Les clubs ont leur propre coefficient, bâti sur les mêmes points et les mêmes bonus sur leurs cinq dernières saisons, plus les minimums garantis de phase de ligue : trois en Ligue Europa et 2,5 en Ligue Conférence. Il existe un plancher : le total sur cinq saisons d'un club est le plus élevé entre son propre total et 20 % du coefficient sur cinq saisons de son association, ce qui protège les clubs des grands championnats restés loin de l'Europe. Un second coefficient de club, entièrement distinct, court sur dix saisons et ne sert qu'à la répartition des revenus. L'argent et les places tournent sur des horloges différentes, et ni l'un ni les autres n'ont quoi que ce soit à voir avec les marchés télévisés, la population ou la réputation. Les résultats sont la seule donnée d'entrée.
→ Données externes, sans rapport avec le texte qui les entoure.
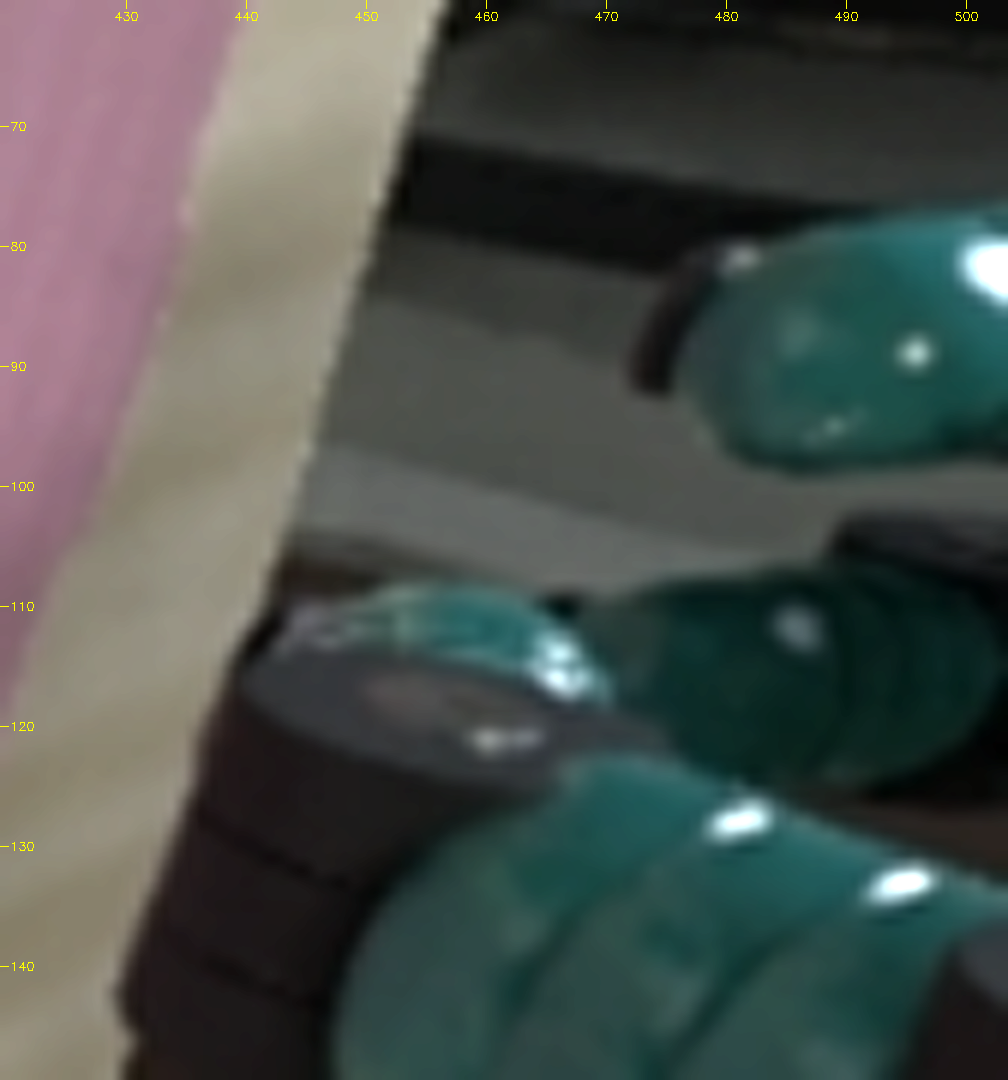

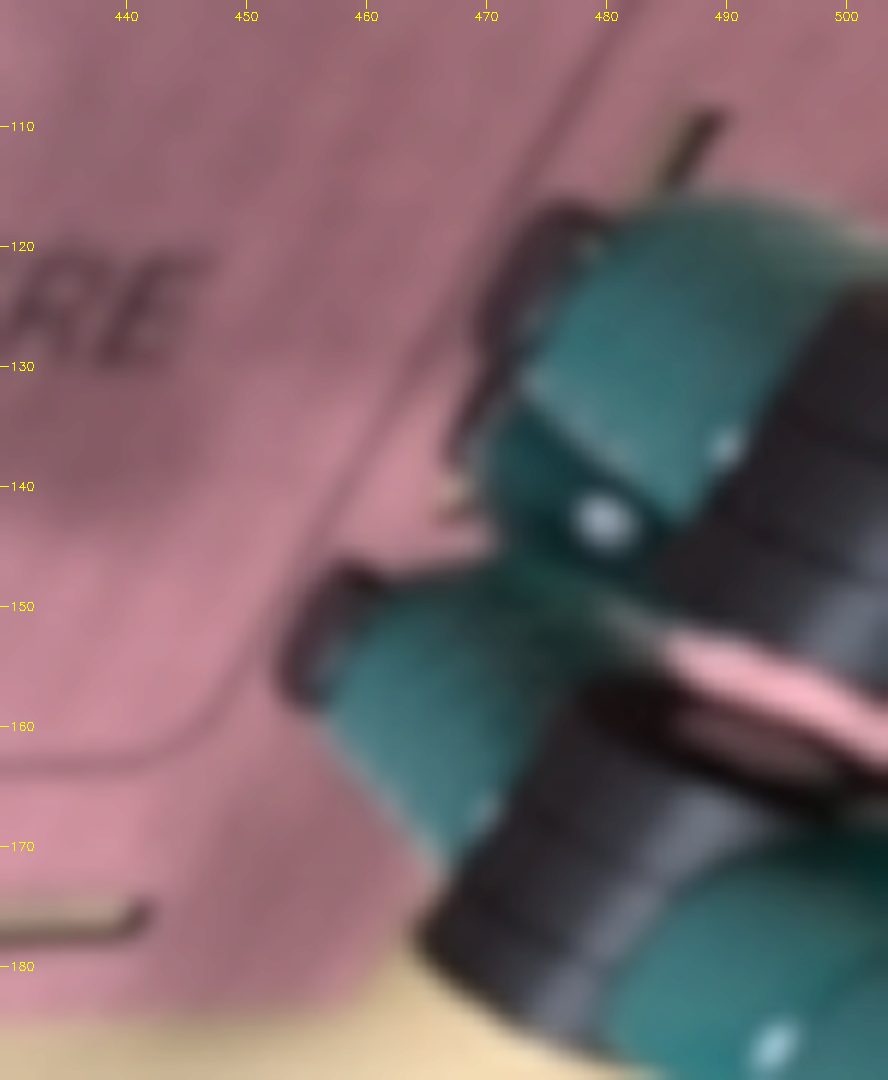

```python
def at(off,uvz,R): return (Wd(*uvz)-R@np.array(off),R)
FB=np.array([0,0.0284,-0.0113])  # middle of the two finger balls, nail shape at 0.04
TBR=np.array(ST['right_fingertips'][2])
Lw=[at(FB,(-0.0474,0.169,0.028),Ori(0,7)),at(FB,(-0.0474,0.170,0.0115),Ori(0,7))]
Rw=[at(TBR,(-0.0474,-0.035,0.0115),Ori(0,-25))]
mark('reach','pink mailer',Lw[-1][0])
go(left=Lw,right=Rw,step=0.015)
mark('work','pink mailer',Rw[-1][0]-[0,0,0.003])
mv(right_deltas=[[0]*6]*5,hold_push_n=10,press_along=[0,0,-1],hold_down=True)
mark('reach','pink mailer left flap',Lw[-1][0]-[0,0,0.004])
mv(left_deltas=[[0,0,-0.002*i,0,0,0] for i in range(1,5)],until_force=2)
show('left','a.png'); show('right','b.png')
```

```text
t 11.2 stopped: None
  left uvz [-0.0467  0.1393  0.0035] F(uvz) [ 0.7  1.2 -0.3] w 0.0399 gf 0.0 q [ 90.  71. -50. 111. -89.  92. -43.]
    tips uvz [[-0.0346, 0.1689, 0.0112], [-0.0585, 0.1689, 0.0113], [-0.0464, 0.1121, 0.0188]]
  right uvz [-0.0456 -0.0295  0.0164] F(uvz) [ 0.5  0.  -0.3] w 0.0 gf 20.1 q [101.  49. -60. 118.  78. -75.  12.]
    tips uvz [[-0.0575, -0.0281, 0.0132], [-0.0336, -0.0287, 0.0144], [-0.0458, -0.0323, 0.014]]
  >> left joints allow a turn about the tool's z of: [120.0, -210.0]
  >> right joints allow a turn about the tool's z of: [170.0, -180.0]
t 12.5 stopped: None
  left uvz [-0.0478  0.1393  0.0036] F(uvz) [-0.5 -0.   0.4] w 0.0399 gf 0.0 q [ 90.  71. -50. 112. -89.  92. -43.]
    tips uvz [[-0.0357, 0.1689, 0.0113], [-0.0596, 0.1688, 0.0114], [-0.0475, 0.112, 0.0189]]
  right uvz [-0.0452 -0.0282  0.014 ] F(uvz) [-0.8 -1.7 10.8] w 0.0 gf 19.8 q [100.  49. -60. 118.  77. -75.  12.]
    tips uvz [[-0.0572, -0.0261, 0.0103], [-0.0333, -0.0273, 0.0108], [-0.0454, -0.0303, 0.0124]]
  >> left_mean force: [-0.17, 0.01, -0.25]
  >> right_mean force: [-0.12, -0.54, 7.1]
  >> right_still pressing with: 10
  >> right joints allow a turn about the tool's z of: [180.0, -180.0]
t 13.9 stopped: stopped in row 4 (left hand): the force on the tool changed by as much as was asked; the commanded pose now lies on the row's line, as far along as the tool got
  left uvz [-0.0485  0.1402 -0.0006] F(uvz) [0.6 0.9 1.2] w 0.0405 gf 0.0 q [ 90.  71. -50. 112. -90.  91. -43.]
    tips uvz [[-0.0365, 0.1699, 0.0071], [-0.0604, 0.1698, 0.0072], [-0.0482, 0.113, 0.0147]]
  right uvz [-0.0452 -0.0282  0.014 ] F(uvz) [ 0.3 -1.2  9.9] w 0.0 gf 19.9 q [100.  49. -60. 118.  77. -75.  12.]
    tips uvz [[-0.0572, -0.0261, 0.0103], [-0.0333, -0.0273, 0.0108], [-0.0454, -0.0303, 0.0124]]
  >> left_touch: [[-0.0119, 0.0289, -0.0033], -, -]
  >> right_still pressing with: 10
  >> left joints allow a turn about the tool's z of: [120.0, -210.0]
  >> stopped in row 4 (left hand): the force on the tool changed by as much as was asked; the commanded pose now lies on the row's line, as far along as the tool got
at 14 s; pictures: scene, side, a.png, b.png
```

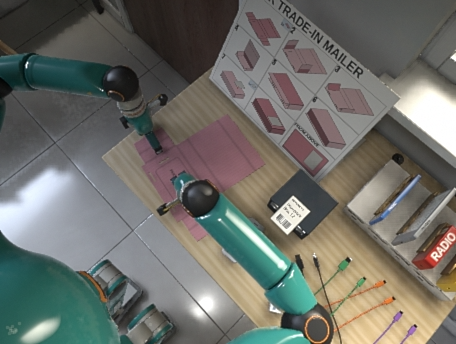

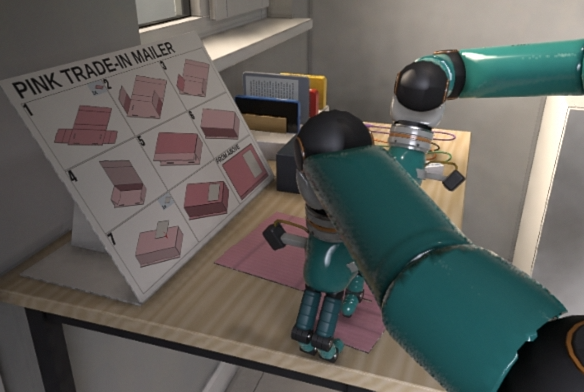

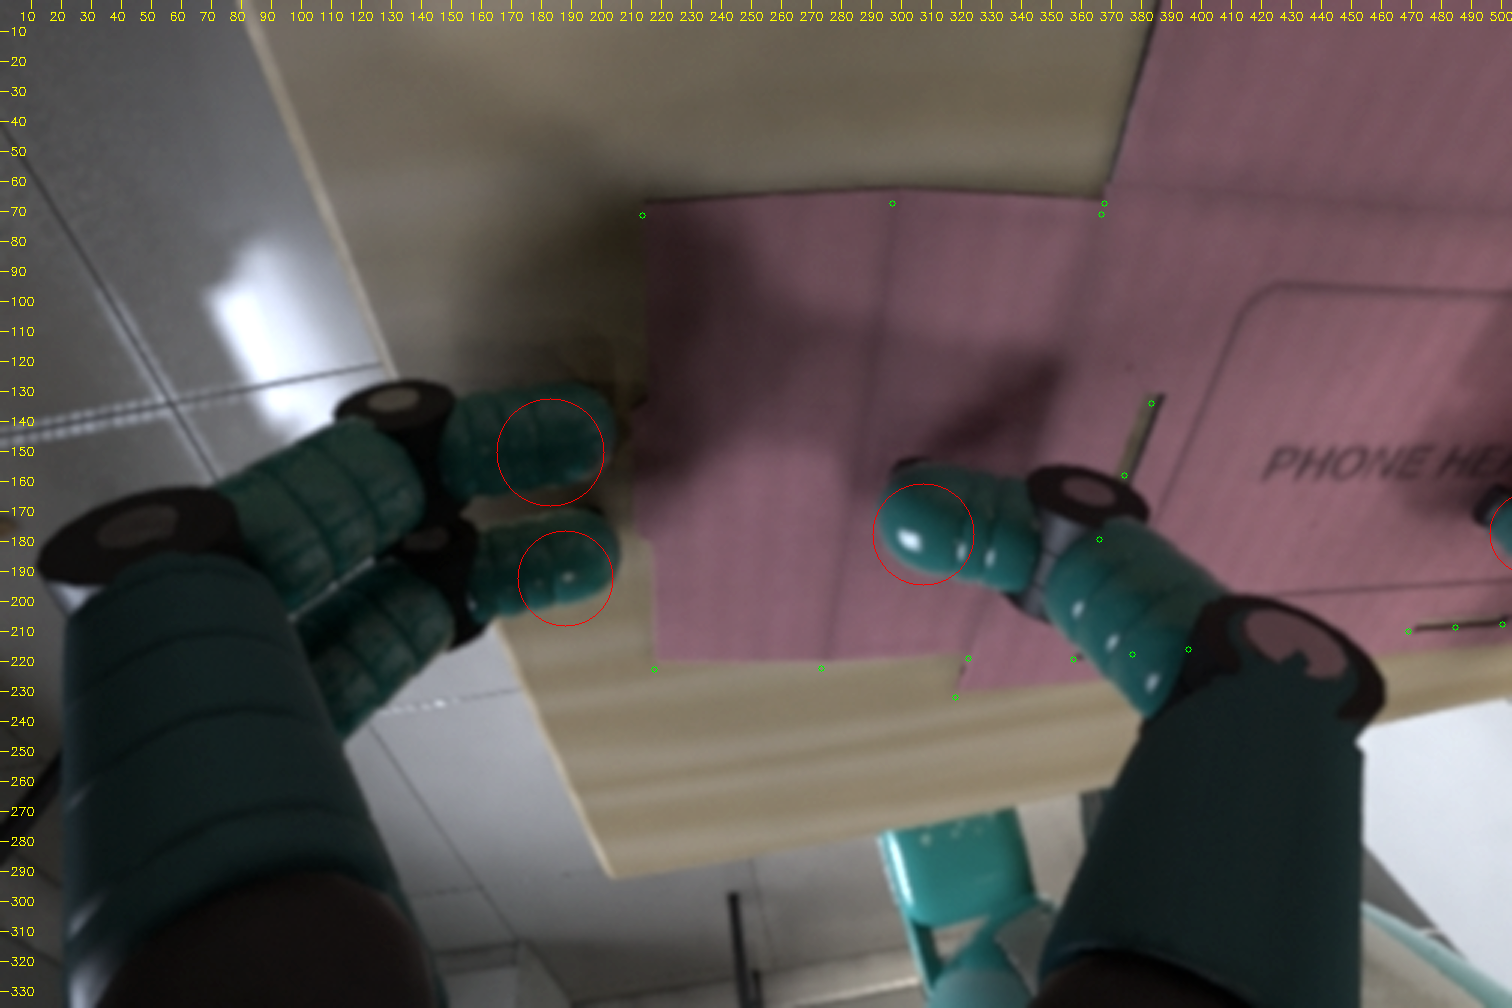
Depuis 2024/25, le coefficient de club sur cinq saisons fixe aussi les chapeaux, et c'est là que le vieux réflexe se casse. Les 36 clubs de la phase de ligue sont répartis en quatre chapeaux de neuf, strictement selon le coefficient de club. Seule exception : le tenant du titre en Ligue des champions, automatiquement tête de série du chapeau 1. Gagner son championnat n'achète rien au tirage ; perdre une finale non plus. Au tirage 2026/27, cela a mis le Slavia Prague, Lens et Stuttgart dans le chapeau 4 pendant que le Sporting CP, le Club Bruges et le Real Betis se trouvaient dans le chapeau 2. Chaque club affronte ensuite deux adversaires de chaque chapeau, un à domicile et un à l'extérieur.

Le même chiffre règle discrètement les départages de la liste d'accès — en 2026/27, les deux deuxièmes aux plus forts coefficients ont été ceux dirigés vers le troisième tour de qualification de la Voie de la Ligue — et, comme on l'a vu, décide qui hérite d'une place libérée. Le coefficient ne détermine pas seulement si vous êtes dedans. Il détermine contre qui vous jouez.

Trois questions suffisent à savoir l'essentiel de ce que votre pays va obtenir. Où l'association a-t-elle terminé il y a deux saisons, puisque cela fixe le nombre de places et le tour où elles démarrent. Combien de clubs envoie-t-elle, puisque c'est le diviseur. Et se situe-t-elle autour de la sixième, de la dixième ou de la quinzième place, puisque ce sont les frontières où une seule place au classement vaut un club de plus en Europe.